Concretely, China gets from the EU, for starters:

  • 300 billion euro a year in pure trade surplus
  • technologies like Nexperia (the Dutch tried to take it back on, apparently, American orders, found out they have no leverage, folded, then there were very interesting hearings on Karremans), KUKA and Idra
  • engineers educated in top Western schools and companies, like Lin Nan, to accelerate their research.
  • growing FDI, one German plant closes in Germany – one opens in the Inner Mongolia
  • non-recognition of Taiwanese sovereignty, absence of any coordination to act against them if they mode
  • some amount of intelligence gathering
  • Macron and others shilling for JVs and more cooperation, up to breaking the semiconductor blockade, which means betraying an existential interest of their very scary and important suzerain.
  • Unwillingness/inability of Europe to do anything against them, even as they supply advanced military technology like laser point defense systems to Russia, for testing and geopolitical hijinks.

What China does not get: military bases in Europe, even though the US (still has bases in Europe) has been rude lately while they're nice and only formally Communists, anything about "alliance".
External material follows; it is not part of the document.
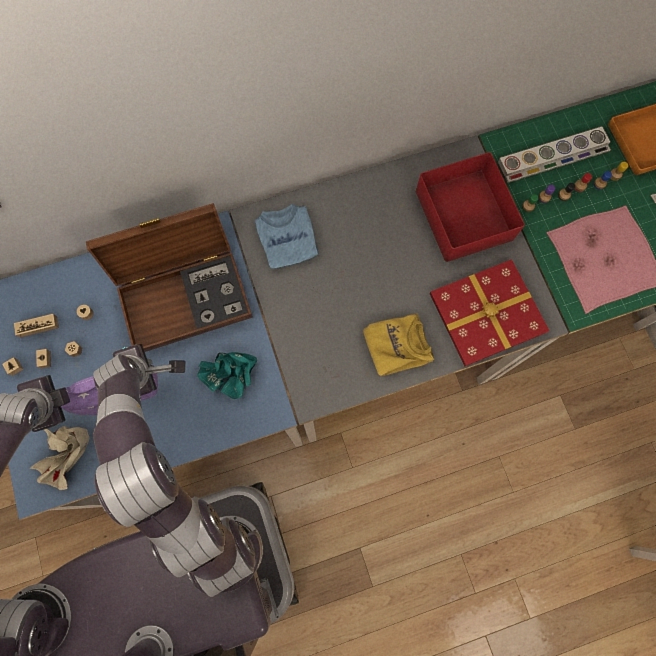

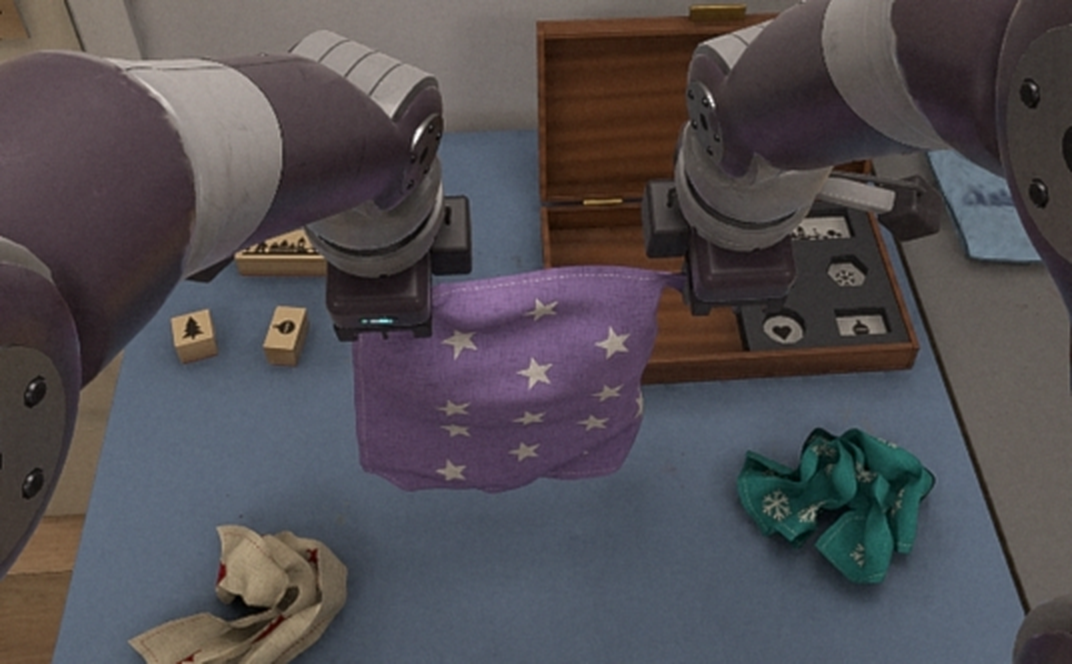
I think they're fine with this trade.

You agreed the world would cut ties with China and back the USA.

I guess I need to make it clearer for you. I said that the world will do nothing substantial, nothing beyond symbolic handwringing, unless China actually loses the war. It'll be treated by Europe (nevermind Russia, Africa, India, LatAm, Middle East…) about as seriously as the Israeli war/genocide, or less than that: condemnations + weapons contracts.

Mind you, it's if there is any war, which there likely won't be as the US will retreat and Taiwan just fold.
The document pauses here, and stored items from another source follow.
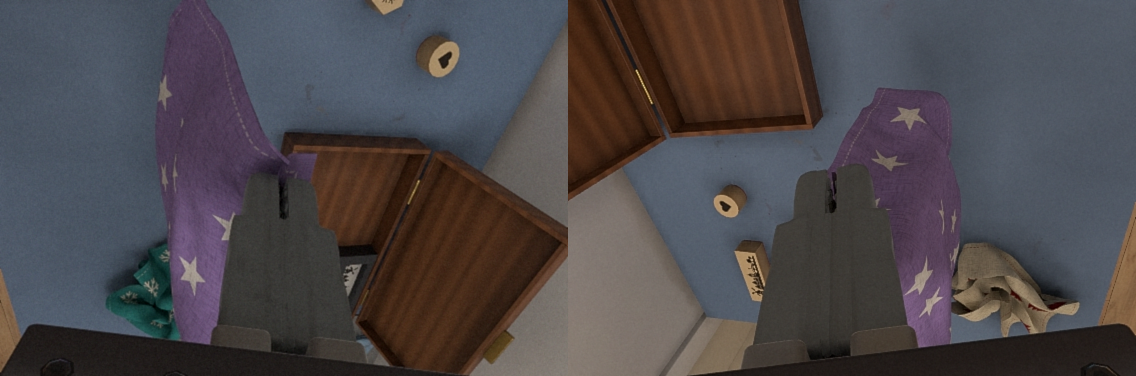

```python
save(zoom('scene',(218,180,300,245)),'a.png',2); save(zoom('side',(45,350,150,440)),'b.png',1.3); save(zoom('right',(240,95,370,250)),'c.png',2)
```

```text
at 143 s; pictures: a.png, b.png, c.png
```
You got embarrassed because your foundational premise was wrong. Next time, just say "lol my bad. I still think Americans exhibit this behaviour"

It's not my foundational premise that you're an American. My "foundational premise" is that your beliefs are representative of Americans and I think they're wrong.

and I wouldn't even have engaged

I didn't mind you engaging initially, I thought you might go beyond "uncreative bugmen low EQ" cope mixed with geopolitical concern trolling.

Nah, I know you have a rep as some kind of Good Poster Emeritus, but all I've ever seen you post is Chinese propaganda. Like literally nothing else. This guy snipped your balls.